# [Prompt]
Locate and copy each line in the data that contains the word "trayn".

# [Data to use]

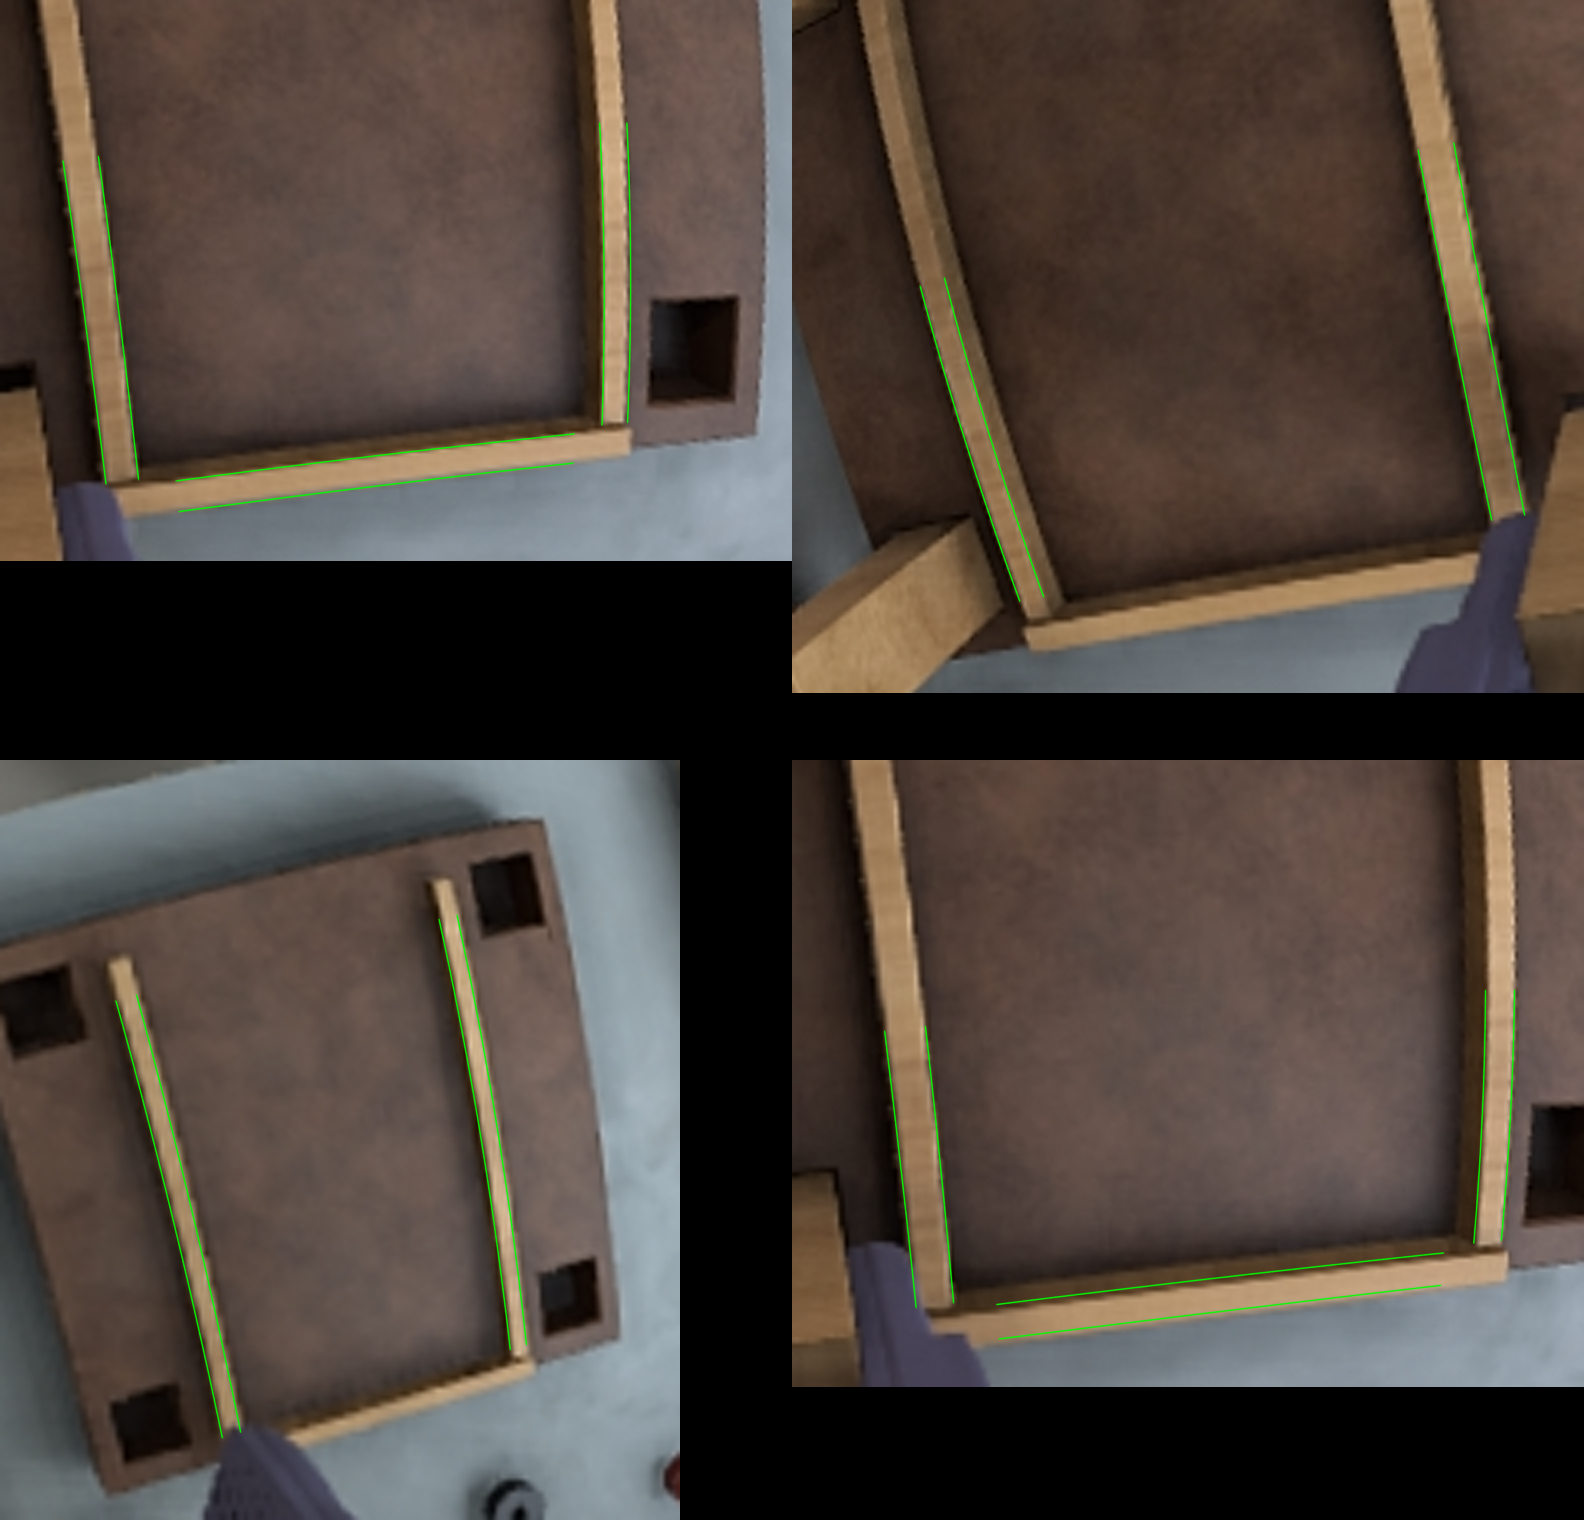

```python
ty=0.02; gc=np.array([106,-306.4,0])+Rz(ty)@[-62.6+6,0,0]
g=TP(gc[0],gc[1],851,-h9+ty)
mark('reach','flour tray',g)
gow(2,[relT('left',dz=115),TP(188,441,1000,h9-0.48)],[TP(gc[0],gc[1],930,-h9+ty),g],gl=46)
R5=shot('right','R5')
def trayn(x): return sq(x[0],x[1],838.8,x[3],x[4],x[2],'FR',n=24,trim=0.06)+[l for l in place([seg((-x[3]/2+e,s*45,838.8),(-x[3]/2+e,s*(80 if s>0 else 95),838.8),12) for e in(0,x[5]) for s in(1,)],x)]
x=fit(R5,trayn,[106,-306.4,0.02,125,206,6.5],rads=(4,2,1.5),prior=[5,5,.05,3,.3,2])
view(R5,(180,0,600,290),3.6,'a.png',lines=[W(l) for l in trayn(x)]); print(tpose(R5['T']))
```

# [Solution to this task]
def trayn(x): return sq(x[0],x[1],838.8,x[3],x[4],x[2],'FR',n=24,trim=0.06)+[l for l in place([seg((-x[3]/2+e,s*45,838.8),(-x[3]/2+e,s*(80 if s>0 else 95),838.8),12) for e in(0,x[5]) for s in(1,)],x)]
x=fit(R5,trayn,[106,-306.4,0.02,125,206,6.5],rads=(4,2,1.5),prior=[5,5,.05,3,.3,2])
view(R5,(180,0,600,290),3.6,'a.png',lines=[W(l) for l in trayn(x)]); print(tpose(R5['T']))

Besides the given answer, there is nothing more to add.